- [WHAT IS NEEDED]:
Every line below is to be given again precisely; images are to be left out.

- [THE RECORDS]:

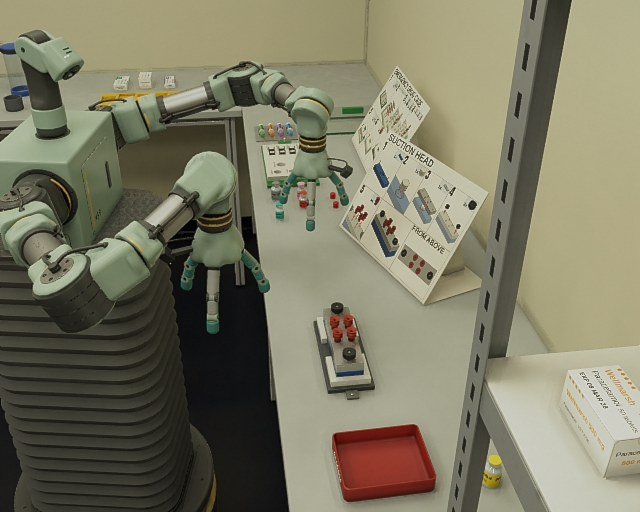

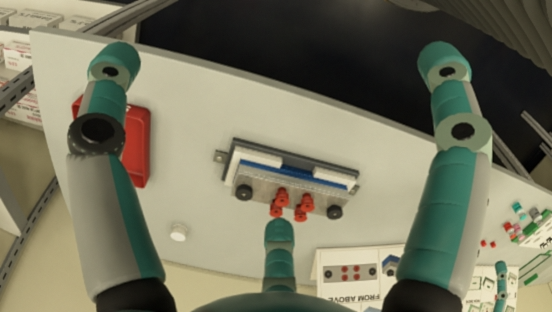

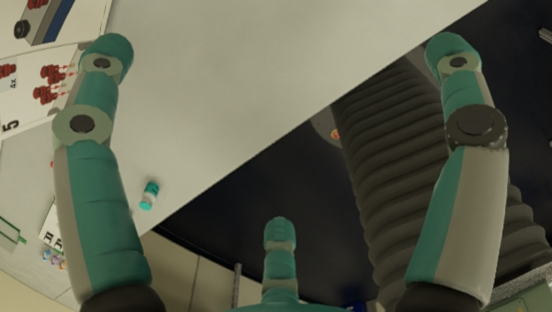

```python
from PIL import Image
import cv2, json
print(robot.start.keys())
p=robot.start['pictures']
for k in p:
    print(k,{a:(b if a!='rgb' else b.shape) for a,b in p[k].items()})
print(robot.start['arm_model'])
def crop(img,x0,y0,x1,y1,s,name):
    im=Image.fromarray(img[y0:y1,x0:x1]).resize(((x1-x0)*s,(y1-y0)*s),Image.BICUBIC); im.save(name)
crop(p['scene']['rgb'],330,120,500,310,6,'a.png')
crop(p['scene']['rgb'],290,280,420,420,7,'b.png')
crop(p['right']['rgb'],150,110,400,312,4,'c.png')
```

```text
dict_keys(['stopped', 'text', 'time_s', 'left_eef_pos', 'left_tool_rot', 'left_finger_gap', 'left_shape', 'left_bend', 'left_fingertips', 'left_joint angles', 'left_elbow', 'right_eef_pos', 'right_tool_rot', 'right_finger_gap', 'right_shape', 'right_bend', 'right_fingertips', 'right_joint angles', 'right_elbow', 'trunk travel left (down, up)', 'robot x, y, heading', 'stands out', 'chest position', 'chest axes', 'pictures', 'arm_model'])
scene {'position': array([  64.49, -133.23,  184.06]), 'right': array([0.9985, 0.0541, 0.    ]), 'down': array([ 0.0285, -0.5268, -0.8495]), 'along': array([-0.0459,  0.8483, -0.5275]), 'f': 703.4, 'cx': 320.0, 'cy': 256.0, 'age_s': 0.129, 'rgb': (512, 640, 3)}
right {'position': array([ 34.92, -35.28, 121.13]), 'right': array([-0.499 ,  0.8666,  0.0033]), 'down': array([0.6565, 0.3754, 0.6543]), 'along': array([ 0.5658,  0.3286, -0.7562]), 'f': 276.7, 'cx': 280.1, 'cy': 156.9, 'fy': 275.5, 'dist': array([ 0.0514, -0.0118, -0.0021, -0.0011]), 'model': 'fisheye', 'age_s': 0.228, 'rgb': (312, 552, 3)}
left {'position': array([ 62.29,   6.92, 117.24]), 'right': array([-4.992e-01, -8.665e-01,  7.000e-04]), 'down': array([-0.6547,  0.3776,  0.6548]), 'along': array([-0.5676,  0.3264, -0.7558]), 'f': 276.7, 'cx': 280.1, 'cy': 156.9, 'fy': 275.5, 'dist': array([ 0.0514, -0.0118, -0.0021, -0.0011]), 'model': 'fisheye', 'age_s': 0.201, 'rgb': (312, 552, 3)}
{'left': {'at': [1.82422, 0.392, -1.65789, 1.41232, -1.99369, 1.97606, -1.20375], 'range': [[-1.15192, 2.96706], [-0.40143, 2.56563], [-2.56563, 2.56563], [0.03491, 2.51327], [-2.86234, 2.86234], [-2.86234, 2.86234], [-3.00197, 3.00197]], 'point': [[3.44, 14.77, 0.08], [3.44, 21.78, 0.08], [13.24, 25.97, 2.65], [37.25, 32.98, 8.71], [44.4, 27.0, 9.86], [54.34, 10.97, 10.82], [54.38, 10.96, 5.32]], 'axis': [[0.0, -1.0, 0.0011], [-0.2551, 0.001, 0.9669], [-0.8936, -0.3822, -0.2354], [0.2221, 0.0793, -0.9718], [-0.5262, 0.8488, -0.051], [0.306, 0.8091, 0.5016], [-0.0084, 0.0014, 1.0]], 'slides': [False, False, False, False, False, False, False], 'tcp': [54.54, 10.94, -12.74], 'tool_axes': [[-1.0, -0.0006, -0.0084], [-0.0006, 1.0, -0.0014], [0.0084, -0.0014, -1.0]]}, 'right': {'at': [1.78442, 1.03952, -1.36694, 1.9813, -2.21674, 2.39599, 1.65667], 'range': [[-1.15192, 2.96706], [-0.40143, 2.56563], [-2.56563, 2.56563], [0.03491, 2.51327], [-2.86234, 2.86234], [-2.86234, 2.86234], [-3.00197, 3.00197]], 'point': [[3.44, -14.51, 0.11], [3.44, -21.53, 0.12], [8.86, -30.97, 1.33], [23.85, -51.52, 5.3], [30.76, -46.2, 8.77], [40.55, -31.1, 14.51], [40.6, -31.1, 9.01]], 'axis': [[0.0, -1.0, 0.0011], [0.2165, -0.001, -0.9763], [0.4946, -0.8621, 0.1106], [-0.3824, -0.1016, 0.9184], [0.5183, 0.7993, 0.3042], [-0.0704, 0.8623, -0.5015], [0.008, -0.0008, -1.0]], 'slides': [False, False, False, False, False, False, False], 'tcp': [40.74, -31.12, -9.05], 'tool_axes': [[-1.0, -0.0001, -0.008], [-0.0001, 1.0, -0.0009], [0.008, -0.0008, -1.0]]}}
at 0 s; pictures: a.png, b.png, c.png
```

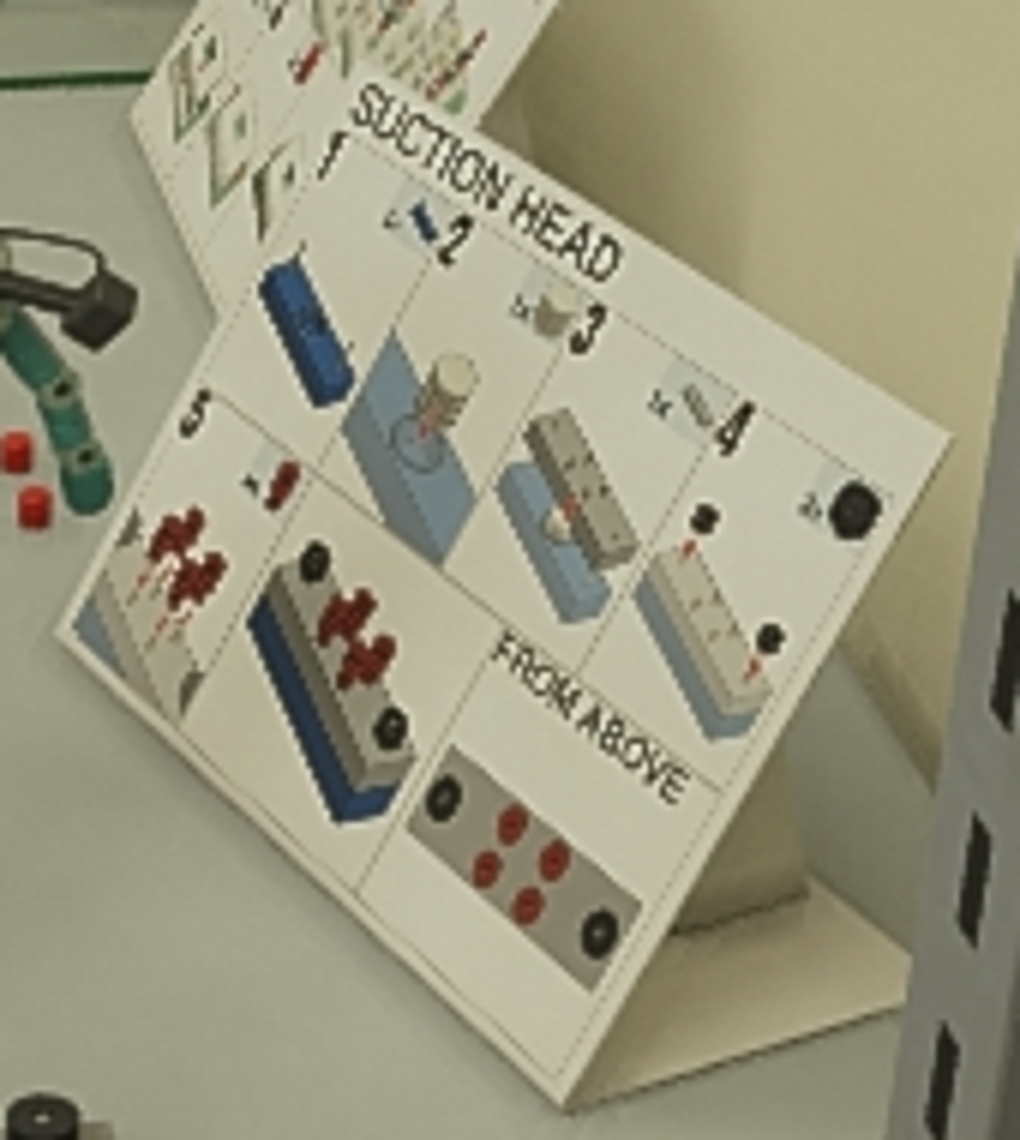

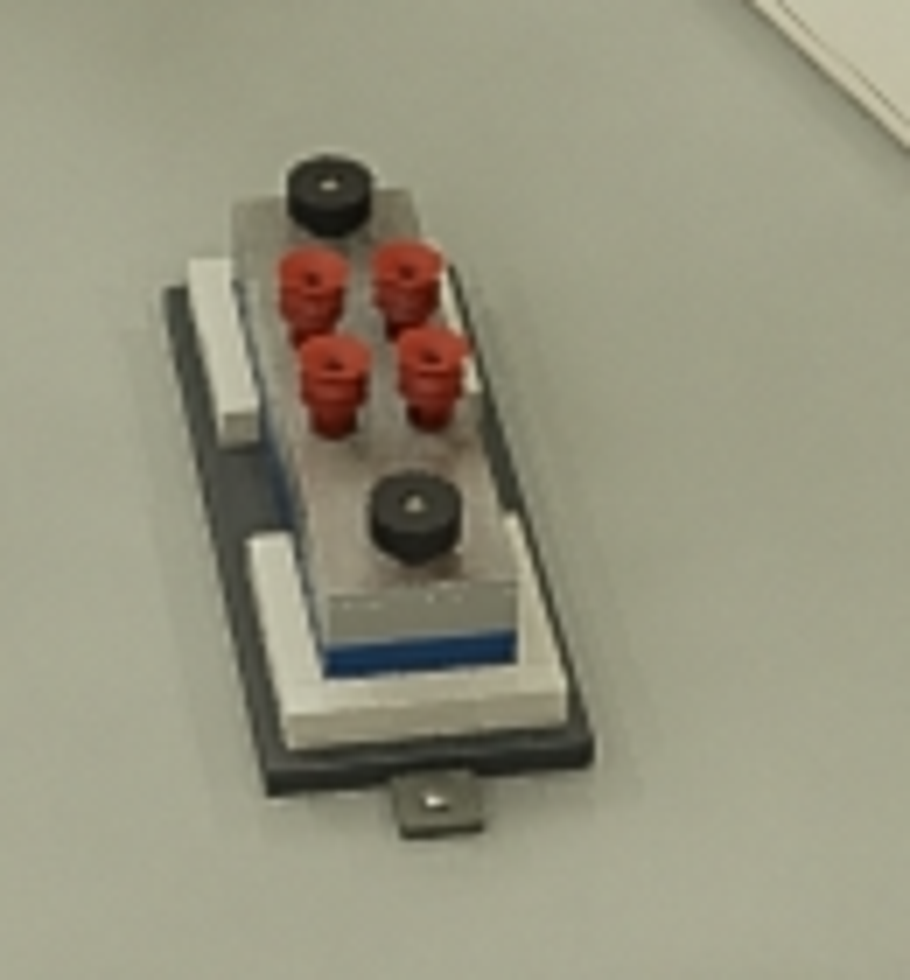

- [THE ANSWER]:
```python
from PIL import Image
import cv2, json
print(robot.start.keys())
p=robot.start['pictures']
for k in p:
    print(k,{a:(b if a!='rgb' else b.shape) for a,b in p[k].items()})
print(robot.start['arm_model'])
def crop(img,x0,y0,x1,y1,s,name):
    im=Image.fromarray(img[y0:y1,x0:x1]).resize(((x1-x0)*s,(y1-y0)*s),Image.BICUBIC); im.save(name)
crop(p['scene']['rgb'],330,120,500,310,6,'a.png')
crop(p['scene']['rgb'],290,280,420,420,7,'b.png')
crop(p['right']['rgb'],150,110,400,312,4,'c.png')
```

```text
dict_keys(['stopped', 'text', 'time_s', 'left_eef_pos', 'left_tool_rot', 'left_finger_gap', 'left_shape', 'left_bend', 'left_fingertips', 'left_joint angles', 'left_elbow', 'right_eef_pos', 'right_tool_rot', 'right_finger_gap', 'right_shape', 'right_bend', 'right_fingertips', 'right_joint angles', 'right_elbow', 'trunk travel left (down, up)', 'robot x, y, heading', 'stands out', 'chest position', 'chest axes', 'pictures', 'arm_model'])
scene {'position': array([  64.49, -133.23,  184.06]), 'right': array([0.9985, 0.0541, 0.    ]), 'down': array([ 0.0285, -0.5268, -0.8495]), 'along': array([-0.0459,  0.8483, -0.5275]), 'f': 703.4, 'cx': 320.0, 'cy': 256.0, 'age_s': 0.129, 'rgb': (512, 640, 3)}
right {'position': array([ 34.92, -35.28, 121.13]), 'right': array([-0.499 ,  0.8666,  0.0033]), 'down': array([0.6565, 0.3754, 0.6543]), 'along': array([ 0.5658,  0.3286, -0.7562]), 'f': 276.7, 'cx': 280.1, 'cy': 156.9, 'fy': 275.5, 'dist': array([ 0.0514, -0.0118, -0.0021, -0.0011]), 'model': 'fisheye', 'age_s': 0.228, 'rgb': (312, 552, 3)}
left {'position': array([ 62.29,   6.92, 117.24]), 'right': array([-4.992e-01, -8.665e-01,  7.000e-04]), 'down': array([-0.6547,  0.3776,  0.6548]), 'along': array([-0.5676,  0.3264, -0.7558]), 'f': 276.7, 'cx': 280.1, 'cy': 156.9, 'fy': 275.5, 'dist': array([ 0.0514, -0.0118, -0.0021, -0.0011]), 'model': 'fisheye', 'age_s': 0.201, 'rgb': (312, 552, 3)}
{'left': {'at': [1.82422, 0.392, -1.65789, 1.41232, -1.99369, 1.97606, -1.20375], 'range': [[-1.15192, 2.96706], [-0.40143, 2.56563], [-2.56563, 2.56563], [0.03491, 2.51327], [-2.86234, 2.86234], [-2.86234, 2.86234], [-3.00197, 3.00197]], 'point': [[3.44, 14.77, 0.08], [3.44, 21.78, 0.08], [13.24, 25.97, 2.65], [37.25, 32.98, 8.71], [44.4, 27.0, 9.86], [54.34, 10.97, 10.82], [54.38, 10.96, 5.32]], 'axis': [[0.0, -1.0, 0.0011], [-0.2551, 0.001, 0.9669], [-0.8936, -0.3822, -0.2354], [0.2221, 0.0793, -0.9718], [-0.5262, 0.8488, -0.051], [0.306, 0.8091, 0.5016], [-0.0084, 0.0014, 1.0]], 'slides': [False, False, False, False, False, False, False], 'tcp': [54.54, 10.94, -12.74], 'tool_axes': [[-1.0, -0.0006, -0.0084], [-0.0006, 1.0, -0.0014], [0.0084, -0.0014, -1.0]]}, 'right': {'at': [1.78442, 1.03952, -1.36694, 1.9813, -2.21674, 2.39599, 1.65667], 'range': [[-1.15192, 2.96706], [-0.40143, 2.56563], [-2.56563, 2.56563], [0.03491, 2.51327], [-2.86234, 2.86234], [-2.86234, 2.86234], [-3.00197, 3.00197]], 'point': [[3.44, -14.51, 0.11], [3.44, -21.53, 0.12], [8.86, -30.97, 1.33], [23.85, -51.52, 5.3], [30.76, -46.2, 8.77], [40.55, -31.1, 14.51], [40.6, -31.1, 9.01]], 'axis': [[0.0, -1.0, 0.0011], [0.2165, -0.001, -0.9763], [0.4946, -0.8621, 0.1106], [-0.3824, -0.1016, 0.9184], [0.5183, 0.7993, 0.3042], [-0.0704, 0.8623, -0.5015], [0.008, -0.0008, -1.0]], 'slides': [False, False, False, False, False, False, False], 'tcp': [40.74, -31.12, -9.05], 'tool_axes': [[-1.0, -0.0001, -0.008], [-0.0001, 1.0, -0.0009], [0.008, -0.0008, -1.0]]}}
at 0 s; pictures: a.png, b.png, c.png
```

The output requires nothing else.